ÇOCUKLAR NEDEN RESİM YAPAR?
Yazar Beria Bilge Şener • Psikolog • 12 Ocak 2018 • Yorumlar:
İNSANIN ANLAM ARAYIŞI
Viktor Frankl tarafından yazılmış olan bu kitapta Frankl’ın Nazi toplama kamlarındaki yaşantısı, çektiği acılar, bu acılara nasıl katlandığı, anlamın her koşulda insan için nasıl gerekli olduğu anlatılmaktadır. Aşağıda kitap hakkında Teria ve Batyanın eğitimin başında sordukları sorulara verdiğim yanıtlar bulunmaktadır. Öncelikle kitabı okumanızı tavsiye ederim.
ÖZET
*Frankl’ın acı çekme yolculuğundaki en önemli seçimi tifüslü hastaların barakasına giderek onların acılarını hafifletmeye karar vermesiydi. Böylece yaşamaktansa anlamlı olacak bir ölümü seçmesi onun yaşadıklarını ve ölümünü anlamlı hale getiren bir seçimdi.
*Acı çekmenin hayatın diğer görevlerinden biri olduğunu çekilen acıların sonunda tutukluda duygu yitimi oluşturduğunu gördükten sonra fark etti.

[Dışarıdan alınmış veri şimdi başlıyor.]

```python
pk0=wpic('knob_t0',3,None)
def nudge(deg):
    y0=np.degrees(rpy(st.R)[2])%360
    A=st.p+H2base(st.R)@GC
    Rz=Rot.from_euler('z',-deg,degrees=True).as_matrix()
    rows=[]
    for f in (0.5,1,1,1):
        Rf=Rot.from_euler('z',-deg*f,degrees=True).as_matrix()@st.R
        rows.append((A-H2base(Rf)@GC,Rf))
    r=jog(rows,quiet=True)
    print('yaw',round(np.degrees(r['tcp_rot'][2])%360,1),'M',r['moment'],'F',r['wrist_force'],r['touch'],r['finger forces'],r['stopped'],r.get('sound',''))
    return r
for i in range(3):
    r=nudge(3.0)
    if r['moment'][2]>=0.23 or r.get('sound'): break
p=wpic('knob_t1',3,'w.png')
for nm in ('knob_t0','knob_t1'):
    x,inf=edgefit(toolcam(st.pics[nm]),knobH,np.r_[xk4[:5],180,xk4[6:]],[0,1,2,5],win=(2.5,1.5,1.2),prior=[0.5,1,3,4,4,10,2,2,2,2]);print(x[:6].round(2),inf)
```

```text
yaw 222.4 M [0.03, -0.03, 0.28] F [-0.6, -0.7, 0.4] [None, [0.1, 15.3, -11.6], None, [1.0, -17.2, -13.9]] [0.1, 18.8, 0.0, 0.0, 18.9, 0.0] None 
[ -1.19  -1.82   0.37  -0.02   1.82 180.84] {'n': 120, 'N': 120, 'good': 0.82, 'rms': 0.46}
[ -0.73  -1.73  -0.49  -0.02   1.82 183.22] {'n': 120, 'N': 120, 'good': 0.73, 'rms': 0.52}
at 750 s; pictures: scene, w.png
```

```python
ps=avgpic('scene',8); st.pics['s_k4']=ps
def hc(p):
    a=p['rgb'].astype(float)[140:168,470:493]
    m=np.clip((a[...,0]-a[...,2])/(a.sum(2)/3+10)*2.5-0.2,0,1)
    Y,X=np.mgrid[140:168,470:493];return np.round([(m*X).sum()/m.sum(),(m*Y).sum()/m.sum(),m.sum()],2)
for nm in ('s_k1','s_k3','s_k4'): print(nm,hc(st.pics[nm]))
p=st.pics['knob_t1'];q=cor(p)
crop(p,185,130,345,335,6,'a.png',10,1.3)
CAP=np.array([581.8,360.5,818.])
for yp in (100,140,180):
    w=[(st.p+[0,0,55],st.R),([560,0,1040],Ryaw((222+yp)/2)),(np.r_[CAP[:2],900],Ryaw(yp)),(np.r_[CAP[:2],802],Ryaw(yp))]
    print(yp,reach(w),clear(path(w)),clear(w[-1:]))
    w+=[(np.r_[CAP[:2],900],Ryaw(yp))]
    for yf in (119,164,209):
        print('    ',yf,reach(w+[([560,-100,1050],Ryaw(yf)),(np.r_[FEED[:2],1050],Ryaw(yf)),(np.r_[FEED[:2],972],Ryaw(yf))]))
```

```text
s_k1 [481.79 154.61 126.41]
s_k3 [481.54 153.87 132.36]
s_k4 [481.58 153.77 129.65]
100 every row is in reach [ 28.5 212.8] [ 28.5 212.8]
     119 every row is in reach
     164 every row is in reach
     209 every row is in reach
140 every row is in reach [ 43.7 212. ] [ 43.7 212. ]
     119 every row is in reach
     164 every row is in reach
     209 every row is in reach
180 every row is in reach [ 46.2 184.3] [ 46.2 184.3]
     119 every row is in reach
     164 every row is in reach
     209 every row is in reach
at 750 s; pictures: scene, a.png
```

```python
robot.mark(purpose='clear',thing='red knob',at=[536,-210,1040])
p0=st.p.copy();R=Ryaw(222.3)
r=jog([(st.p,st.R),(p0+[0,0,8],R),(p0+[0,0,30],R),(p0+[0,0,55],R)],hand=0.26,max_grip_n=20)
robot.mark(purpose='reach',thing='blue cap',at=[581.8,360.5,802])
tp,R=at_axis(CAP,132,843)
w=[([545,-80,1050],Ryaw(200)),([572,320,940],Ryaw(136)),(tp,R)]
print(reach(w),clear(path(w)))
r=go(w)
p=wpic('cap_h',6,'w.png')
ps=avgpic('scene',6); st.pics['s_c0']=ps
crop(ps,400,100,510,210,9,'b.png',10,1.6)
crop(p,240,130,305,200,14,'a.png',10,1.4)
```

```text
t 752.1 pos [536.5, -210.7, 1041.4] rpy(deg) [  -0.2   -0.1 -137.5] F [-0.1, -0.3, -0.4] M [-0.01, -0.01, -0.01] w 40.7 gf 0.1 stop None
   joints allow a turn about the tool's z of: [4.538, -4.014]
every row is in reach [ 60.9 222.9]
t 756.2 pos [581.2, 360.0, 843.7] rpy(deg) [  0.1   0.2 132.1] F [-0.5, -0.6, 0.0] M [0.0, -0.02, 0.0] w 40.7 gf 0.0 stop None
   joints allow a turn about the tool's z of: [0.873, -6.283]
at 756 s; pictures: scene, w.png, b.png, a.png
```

Duygularını kaybetmemek için karşı karşıya kaldığı acı durumu yaşaması gerekiyordu.
*Frankl’a bu süre içinde kaybettiği kitabını yazma görevi olduğunu düşünmesi cesaret verdi.
* Frankl acısını tek ve eşsiz görevi olarak gördüğünde daha yüksek bir anlam yüklemiş oldu.
*Acı çekme hikayesinin sonunda elde ettiği ödül, yaşaması, o çok değerli yaşantılara sahip olması ve içsel olarak kararlarını özgür olarak verebildiğini anlaması, yani özgürlüğüdür.
*Acılarını çekerek içsel özgürlüğünü korumuş ve yüksek ahlaki değerlere ulaşmıştır..
*Frankl bu sürecin sonunda değiştiremeyeceği durumlarda kaderini kabul etme cesaretini gösteren, en zor durumda bile iyiyi seçme özgürlüğüne sahip olduğunu bilen bir insan oldu.
*Yaşadıklarının sonunda Frankl ruhunun derinliklerindeki iyi ve kötüyü ortaya çıkarmış, artık tanrıdan başka kimseden korkmayan bir insan olmuştur.
* Yaşadıkları Frankl’a insanlara yaşamlarındaki anlamı gösterme misyonunu sundu.
*Frankl’a verilen hayat görevi acılardan kaçmamak, yaşadığı acı deneyimleri ders haline getirerek insanlara faydalı olmaktır.
*ACI ÇEKME YOLCULUĞUNDA EN ÖNEMLİ SEÇİM NEYDİ?
Toplama kampındaki diğer doktorlar doktorluk hizmeti vermiyorlardı. Tifüs salgını olduğunda Frankl’ dan tifüse yakalanmış hastalarla ilgilenmesi istendi. Arkadaşları gitmemesi için onu uyardılar. Ancak Frankl “nasıl olsa bu koşullarda burada da öleceğim. Hiç olmazsa yoldaşlarıma yardımcı olurken ölürüm, böylesi daha onurlu” diyerek hastaların bulunduğu barakaya gitmeyi kabul etti. Bu onun önemli bir seçimiydi. Böylece ölümüne de bir anlam kazandırmış oldu. Bu ise acı çekmekte olan hasta yoldaşlarının acılarını hafifletmek, sonunda ölecek bile olsalar ölünceye kadar geçen süre içinde daha mutlu yaşamalarını sağlamaktı. Böylece daha uzun anlamsız bir biçimde yaşamaktansa daha kısa fakat anlamlı bir biçimde
yaşamayı seçti. Daha çok insanın yüreğinde onun için hissedeceği şükran duygusu onu bu dünyada daha çok var edecekti. Yaşam yaşamak için değil, varlığını hissetmek için yaşanır. Varlığını hissetmediği sürece insan aslında yaşamıyor demektir. Yaşamına ihanet ediyor demektir. Dünyaya geliş amacına ihanet ediyor demektir.